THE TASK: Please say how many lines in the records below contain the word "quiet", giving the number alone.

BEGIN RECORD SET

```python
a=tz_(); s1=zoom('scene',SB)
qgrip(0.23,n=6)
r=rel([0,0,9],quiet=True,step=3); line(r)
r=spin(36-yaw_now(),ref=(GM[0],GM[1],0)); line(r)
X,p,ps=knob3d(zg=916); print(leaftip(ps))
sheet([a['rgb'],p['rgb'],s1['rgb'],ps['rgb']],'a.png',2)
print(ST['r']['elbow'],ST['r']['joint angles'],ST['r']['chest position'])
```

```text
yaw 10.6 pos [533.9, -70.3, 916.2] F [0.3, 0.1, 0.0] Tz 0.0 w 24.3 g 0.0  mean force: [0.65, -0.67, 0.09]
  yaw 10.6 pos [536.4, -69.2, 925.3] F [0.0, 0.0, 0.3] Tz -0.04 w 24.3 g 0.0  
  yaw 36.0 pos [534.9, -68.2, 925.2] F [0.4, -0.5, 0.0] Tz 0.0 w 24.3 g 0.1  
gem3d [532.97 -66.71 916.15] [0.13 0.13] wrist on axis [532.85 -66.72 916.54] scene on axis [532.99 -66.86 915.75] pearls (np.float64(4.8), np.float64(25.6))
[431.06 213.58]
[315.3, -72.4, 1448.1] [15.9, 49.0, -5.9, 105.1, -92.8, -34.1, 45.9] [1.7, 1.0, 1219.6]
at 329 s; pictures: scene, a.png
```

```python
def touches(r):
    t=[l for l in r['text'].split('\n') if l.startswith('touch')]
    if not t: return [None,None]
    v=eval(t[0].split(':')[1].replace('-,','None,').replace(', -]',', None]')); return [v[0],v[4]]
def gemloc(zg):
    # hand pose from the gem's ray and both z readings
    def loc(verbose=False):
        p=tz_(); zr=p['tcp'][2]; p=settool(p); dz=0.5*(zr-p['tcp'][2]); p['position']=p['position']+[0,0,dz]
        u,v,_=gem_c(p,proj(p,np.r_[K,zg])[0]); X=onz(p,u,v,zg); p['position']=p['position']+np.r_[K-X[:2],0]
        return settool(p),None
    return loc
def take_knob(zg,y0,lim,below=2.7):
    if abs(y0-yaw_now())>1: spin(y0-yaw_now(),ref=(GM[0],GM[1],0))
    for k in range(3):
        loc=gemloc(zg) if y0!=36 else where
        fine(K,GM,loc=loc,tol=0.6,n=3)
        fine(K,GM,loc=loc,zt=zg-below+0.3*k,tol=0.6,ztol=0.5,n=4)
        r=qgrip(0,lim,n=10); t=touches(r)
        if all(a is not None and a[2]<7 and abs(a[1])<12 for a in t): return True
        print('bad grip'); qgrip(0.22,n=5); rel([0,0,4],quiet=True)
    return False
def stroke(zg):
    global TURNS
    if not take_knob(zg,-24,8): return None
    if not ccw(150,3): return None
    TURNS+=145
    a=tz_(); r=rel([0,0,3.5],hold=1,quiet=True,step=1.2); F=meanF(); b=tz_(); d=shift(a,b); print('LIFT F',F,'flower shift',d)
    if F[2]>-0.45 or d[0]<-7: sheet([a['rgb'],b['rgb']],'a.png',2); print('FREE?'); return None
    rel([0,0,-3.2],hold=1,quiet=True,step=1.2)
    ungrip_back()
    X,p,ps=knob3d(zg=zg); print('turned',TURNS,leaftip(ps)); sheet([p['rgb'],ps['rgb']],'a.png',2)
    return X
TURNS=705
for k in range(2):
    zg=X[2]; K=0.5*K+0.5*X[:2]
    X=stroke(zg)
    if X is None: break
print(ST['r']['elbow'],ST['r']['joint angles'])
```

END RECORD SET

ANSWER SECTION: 4